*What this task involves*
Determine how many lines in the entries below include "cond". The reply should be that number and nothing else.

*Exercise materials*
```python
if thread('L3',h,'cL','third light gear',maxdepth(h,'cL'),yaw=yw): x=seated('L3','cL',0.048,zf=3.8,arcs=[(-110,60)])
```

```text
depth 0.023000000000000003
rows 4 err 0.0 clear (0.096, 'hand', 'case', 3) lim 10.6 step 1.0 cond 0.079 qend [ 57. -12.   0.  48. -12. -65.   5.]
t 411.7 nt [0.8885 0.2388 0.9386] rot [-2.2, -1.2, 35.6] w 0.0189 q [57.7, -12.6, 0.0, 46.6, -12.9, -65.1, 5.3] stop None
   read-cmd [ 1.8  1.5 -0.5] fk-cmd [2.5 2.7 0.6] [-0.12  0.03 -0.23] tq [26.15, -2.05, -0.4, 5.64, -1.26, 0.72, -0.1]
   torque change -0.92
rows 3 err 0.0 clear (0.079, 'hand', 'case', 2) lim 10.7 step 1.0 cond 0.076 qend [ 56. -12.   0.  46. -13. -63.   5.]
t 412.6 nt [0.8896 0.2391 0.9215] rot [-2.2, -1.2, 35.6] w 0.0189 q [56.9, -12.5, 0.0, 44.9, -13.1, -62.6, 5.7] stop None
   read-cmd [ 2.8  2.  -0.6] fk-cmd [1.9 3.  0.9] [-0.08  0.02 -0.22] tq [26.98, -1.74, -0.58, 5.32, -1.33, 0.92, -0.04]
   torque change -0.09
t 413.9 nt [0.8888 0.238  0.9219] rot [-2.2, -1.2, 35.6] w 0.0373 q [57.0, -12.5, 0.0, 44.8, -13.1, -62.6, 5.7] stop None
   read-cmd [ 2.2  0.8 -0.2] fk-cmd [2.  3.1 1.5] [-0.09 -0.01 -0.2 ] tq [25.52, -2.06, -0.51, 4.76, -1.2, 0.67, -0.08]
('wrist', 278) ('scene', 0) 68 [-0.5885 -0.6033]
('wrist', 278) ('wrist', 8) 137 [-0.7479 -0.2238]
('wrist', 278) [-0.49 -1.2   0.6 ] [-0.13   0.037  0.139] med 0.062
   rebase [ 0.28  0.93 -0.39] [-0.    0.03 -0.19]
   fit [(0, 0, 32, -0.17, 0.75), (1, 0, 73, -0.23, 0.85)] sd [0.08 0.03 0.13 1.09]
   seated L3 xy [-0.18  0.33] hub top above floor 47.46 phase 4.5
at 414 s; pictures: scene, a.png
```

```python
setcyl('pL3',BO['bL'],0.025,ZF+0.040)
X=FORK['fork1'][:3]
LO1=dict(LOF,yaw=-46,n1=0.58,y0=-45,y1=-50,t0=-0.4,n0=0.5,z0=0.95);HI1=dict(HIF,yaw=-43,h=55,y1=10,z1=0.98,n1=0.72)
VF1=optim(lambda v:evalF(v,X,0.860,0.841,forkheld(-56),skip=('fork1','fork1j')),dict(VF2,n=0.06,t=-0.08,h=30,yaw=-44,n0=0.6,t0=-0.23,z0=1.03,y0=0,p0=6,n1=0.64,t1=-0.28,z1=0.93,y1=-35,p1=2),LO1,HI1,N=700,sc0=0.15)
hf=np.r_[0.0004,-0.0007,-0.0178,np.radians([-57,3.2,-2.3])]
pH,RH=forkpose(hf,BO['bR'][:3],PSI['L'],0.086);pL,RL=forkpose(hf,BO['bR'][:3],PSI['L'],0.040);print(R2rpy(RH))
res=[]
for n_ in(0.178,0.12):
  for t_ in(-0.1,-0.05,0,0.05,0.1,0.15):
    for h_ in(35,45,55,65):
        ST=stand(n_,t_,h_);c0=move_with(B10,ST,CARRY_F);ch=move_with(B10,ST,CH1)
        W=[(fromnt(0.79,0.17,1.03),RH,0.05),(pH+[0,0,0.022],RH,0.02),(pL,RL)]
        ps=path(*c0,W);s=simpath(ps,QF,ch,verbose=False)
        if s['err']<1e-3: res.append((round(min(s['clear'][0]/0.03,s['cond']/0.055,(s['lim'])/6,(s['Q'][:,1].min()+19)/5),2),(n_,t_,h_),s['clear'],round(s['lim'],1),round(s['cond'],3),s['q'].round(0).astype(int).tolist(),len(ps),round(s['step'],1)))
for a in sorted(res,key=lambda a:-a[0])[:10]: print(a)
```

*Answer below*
3